The statistical analysis was performed in R and RStudio (version 1.3.1093, Boston, MA). Before analysis, each feature was normalized using the Z-score. Then, a line of within-cluster sums of squares was drawn to determine the number of clusters (Supplementary Material 3). A hundred times repeated k-means clustering of tumors and radiomic characteristics were used to separate potentially clinically important cohorts and displayed in an extra heatmap, which also included the hierarchical approach, to cluster the tumors in an unsupervised manner. The outcome of clustering visually was further validated using the t-distributed stochastic neighbor embedding (t-SNE) algorithm, one of the unsupervised approaches for descending dimension.

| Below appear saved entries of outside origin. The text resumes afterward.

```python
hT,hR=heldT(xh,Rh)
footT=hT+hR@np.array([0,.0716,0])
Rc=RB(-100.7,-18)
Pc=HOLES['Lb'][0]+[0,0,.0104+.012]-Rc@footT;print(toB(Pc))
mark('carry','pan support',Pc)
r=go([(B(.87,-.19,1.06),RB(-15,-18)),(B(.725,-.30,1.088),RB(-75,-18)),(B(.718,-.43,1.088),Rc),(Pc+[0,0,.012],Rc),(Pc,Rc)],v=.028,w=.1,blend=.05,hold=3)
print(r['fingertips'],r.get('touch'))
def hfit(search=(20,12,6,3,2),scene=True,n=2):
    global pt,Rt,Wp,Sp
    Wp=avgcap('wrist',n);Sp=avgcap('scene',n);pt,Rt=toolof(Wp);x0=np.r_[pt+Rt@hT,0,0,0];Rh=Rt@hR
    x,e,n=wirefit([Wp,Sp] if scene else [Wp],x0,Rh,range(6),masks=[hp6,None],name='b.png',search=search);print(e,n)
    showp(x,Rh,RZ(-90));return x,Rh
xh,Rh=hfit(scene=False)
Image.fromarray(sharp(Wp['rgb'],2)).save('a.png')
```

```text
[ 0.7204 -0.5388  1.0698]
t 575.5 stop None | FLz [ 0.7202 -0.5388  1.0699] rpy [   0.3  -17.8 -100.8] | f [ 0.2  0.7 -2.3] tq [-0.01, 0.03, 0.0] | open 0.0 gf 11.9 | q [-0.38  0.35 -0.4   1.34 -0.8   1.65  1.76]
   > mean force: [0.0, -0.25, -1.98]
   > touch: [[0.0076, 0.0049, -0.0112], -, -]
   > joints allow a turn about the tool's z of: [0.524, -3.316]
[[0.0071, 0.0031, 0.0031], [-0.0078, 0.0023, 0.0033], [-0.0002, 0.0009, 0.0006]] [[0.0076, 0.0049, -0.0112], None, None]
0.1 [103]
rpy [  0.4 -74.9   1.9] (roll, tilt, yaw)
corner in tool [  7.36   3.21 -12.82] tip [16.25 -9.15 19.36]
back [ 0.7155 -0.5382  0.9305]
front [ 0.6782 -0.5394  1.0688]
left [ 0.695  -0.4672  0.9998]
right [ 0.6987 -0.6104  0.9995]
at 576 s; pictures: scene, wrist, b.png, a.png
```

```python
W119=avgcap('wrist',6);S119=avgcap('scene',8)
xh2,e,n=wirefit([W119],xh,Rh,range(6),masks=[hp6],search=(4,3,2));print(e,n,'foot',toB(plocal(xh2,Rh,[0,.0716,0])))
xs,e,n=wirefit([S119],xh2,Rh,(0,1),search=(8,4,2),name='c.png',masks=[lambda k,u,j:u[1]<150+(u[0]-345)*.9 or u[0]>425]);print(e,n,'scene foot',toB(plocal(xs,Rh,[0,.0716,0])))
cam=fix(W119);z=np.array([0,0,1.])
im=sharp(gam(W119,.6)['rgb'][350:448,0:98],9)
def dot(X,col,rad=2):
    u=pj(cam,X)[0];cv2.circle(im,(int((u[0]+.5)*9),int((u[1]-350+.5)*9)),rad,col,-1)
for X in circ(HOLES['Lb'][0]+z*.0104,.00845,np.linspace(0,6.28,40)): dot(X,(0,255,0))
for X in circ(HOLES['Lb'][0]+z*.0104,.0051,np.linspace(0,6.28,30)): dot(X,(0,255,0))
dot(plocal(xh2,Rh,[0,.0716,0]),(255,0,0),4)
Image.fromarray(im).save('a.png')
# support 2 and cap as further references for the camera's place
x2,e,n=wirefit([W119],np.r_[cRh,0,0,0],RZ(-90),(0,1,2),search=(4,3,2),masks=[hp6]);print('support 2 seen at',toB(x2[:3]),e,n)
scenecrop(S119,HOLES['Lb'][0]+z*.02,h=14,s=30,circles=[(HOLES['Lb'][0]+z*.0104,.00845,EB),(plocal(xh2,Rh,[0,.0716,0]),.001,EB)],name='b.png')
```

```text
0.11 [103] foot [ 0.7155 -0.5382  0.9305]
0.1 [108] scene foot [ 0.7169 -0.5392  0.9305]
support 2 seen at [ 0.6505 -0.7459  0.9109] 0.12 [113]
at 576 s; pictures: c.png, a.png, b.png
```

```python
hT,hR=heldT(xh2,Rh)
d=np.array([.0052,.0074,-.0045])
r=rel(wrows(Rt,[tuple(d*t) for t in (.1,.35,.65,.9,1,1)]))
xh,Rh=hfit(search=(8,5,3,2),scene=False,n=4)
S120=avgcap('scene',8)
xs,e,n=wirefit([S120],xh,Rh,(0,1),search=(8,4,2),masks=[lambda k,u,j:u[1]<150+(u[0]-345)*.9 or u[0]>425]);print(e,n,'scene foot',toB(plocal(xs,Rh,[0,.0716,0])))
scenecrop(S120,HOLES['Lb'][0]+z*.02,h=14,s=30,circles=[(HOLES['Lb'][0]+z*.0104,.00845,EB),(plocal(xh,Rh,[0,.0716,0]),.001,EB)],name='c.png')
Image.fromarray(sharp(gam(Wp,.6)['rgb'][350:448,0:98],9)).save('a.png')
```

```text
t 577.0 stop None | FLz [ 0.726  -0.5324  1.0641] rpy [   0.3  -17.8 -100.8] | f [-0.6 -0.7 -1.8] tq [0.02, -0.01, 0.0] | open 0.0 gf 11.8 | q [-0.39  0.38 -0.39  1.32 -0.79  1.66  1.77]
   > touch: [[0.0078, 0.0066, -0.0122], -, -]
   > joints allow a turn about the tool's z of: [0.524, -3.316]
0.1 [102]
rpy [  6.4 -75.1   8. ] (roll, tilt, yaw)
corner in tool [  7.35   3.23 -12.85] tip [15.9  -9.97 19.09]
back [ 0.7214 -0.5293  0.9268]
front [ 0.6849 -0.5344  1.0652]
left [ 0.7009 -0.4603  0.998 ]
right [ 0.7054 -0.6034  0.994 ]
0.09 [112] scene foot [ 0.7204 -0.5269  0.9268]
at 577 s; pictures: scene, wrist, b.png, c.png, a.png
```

The least absolute shrinkage and selection operator (LASSO) regression algorithm was used to exclude the redundant features and identify the most relevant features for the differentiation between cluster groups using the “glmnet” package in R [17]. The reduced heatmaps were created for the final feature set. The heatmaps were all created using the “ComplexHeatmap” package in R [18].

Based on the essential features chosen, the unsupervised clustering results were examined quantitatively and visually. Then, the demographic data, image quality, and contract phase between clusters were analyzed. Using a Chi-squared test, it was determined whether there was any link between clinical parameters, pathologic parameters, and qualitative radiological features and the previously identified clusters. SPSS statistical software (version 21.0, IBM Corp., Armonk, NY) was used for statistical analysis, and the measurement data were expressed as x ± s. The Chi-square test was used for the comparison of all categorical variables and the t-test was used for dimensional data. A P-value of below 0.05 was considered statistically significant.